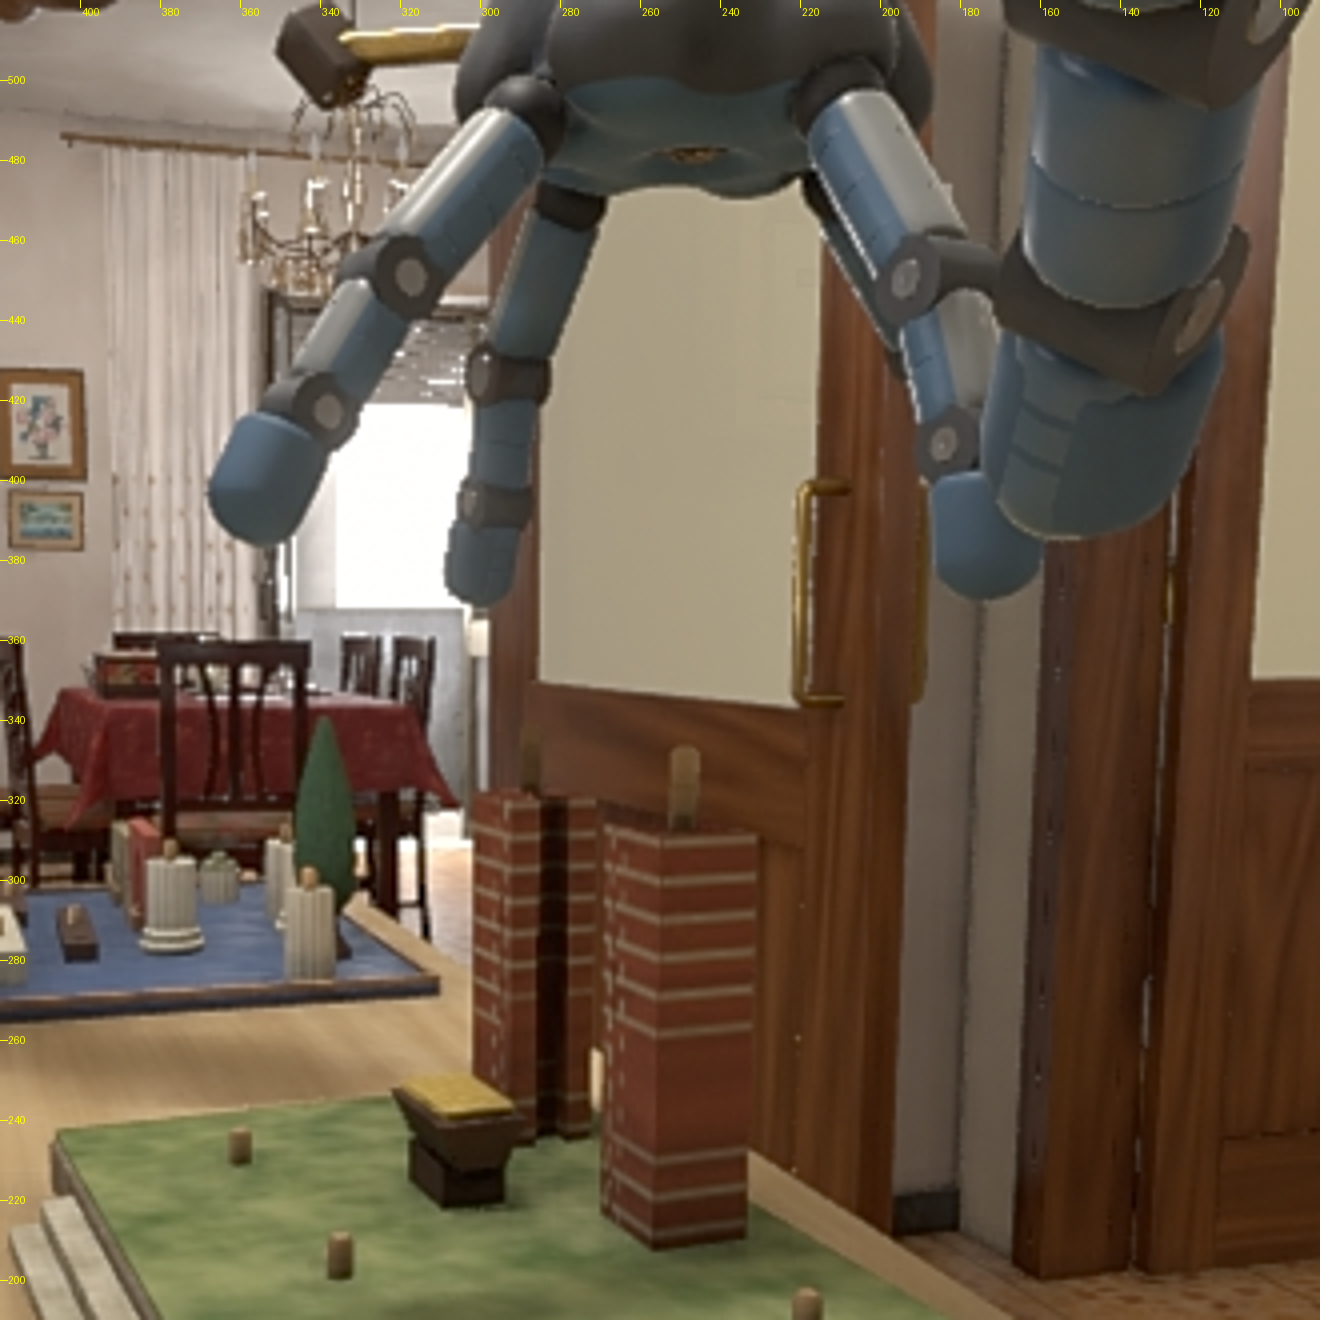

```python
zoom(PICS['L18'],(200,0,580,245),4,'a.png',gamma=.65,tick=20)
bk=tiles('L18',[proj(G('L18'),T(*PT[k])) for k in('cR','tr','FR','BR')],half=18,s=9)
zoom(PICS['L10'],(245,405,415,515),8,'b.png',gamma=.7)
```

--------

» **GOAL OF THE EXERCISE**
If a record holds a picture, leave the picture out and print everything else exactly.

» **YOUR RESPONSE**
```python
zoom(PICS['L18'],(200,0,580,245),4,'a.png',gamma=.65,tick=20)
bk=tiles('L18',[proj(G('L18'),T(*PT[k])) for k in('cR','tr','FR','BR')],half=18,s=9)
zoom(PICS['L10'],(245,405,415,515),8,'b.png',gamma=.7)
```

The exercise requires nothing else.